The top 100 addresses that have at least ≥ 5x realized profits on multiple collections that were minted in the last 60 days
Minting is hard, especially with the recent explosion of NFT projects. How does one determine what to mint? Tracking these addresses might be a way of surfacing interesting mints.
Quick Smart Alert Tip:
Instead of only keying in the address, add a “from:” in front of the address, making it “from:0x....” to filter for transactions initiated by the address. This significantly decreases the amount of scam tokens appearing (eg. if an address receives tokens randomly), reducing the noise.
Knowing what transactions are happening on-chain are only actionable if you know who’s behind the transactions. By utilizing our labels, you are able to make more informed investing decisions and be aware of opportunities as soon as they surface on-chain. We’ll be adding more commentary on more labels in time to come, keep an eye on this page and continue exploring!

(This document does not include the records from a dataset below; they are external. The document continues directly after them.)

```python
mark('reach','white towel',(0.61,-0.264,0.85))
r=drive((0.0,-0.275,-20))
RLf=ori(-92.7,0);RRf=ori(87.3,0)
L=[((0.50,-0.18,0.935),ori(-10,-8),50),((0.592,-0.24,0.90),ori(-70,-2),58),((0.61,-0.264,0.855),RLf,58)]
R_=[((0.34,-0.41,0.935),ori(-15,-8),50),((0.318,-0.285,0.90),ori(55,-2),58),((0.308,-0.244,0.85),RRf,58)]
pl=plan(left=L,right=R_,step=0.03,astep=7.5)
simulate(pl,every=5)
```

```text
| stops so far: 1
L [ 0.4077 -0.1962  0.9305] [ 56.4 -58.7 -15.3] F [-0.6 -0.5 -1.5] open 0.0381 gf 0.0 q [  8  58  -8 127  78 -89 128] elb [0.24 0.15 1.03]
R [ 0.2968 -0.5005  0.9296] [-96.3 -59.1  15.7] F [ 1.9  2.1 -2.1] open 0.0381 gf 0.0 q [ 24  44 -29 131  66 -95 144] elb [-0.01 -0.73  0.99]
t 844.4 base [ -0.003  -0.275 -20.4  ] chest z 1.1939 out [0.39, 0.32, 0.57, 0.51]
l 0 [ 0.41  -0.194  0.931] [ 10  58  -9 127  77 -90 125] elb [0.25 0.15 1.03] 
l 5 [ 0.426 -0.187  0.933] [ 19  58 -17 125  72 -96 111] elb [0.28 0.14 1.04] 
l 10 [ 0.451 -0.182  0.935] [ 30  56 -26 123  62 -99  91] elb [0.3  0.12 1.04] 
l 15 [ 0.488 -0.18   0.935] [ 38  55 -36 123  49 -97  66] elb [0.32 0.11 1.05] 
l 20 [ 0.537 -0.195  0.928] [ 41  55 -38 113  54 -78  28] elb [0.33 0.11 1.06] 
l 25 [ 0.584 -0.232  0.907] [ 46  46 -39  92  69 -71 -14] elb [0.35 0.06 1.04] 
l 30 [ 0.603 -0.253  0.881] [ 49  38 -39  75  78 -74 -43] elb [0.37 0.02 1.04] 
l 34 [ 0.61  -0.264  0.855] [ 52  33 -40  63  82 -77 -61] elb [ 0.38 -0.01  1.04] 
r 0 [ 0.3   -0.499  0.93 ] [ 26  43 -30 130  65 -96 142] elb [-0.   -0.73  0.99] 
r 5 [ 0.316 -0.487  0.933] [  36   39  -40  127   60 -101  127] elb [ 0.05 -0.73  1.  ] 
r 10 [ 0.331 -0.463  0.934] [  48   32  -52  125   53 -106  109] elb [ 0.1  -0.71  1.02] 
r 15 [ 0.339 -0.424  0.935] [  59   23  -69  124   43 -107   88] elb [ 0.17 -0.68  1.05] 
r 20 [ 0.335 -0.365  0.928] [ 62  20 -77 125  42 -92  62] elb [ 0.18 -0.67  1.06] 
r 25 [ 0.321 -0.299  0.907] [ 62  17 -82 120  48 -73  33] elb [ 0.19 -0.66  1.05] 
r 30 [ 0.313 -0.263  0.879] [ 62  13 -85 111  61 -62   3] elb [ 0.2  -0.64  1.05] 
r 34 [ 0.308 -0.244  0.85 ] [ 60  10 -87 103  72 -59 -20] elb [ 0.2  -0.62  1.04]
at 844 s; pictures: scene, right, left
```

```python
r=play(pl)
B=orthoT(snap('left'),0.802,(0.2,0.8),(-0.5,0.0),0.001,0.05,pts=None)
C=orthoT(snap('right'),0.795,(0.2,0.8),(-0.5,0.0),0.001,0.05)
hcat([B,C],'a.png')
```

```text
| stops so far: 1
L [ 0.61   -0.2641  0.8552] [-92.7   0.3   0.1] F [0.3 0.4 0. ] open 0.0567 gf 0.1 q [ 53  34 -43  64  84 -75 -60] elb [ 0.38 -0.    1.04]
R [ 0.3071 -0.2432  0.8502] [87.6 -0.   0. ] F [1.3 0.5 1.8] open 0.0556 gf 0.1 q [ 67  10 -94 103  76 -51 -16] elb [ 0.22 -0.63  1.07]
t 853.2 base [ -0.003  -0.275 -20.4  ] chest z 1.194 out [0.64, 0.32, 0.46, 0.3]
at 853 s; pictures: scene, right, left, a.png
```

The authors of this content and members of Nansen may be participating or invested in some of the protocols or tokens mentioned herein. The foregoing statement acts as a disclosure of potential conflicts of interest and is not a recommendation to purchase or invest in any token or participate in any protocol. Nansen does not recommend any particular course of action in relation to any token or protocol. The content herein is meant purely for educational and informational purposes only and should not be relied upon as financial, investment, legal, tax or any other professional or other advice. None of the content and information herein is presented to induce or to attempt to induce any reader or other person to buy, sell or hold any token or participate in any protocol or enter into, or offer to enter into, any agreement for or with a view to buying or selling any token or participating in any protocol. Statements made herein (including statements of opinion, if any) are wholly generic and not tailored to take into account the personal needs and unique circumstances of any reader or any other person. Readers are strongly urged to exercise caution and have regard to their own personal needs and circumstances before making any decision to buy or sell any token or participate in any protocol. Observations and views expressed herein may be changed by Nansen at any time without notice. Nansen accepts no liability whatsoever for any losses or liabilities arising from the use of or reliance on any of this content.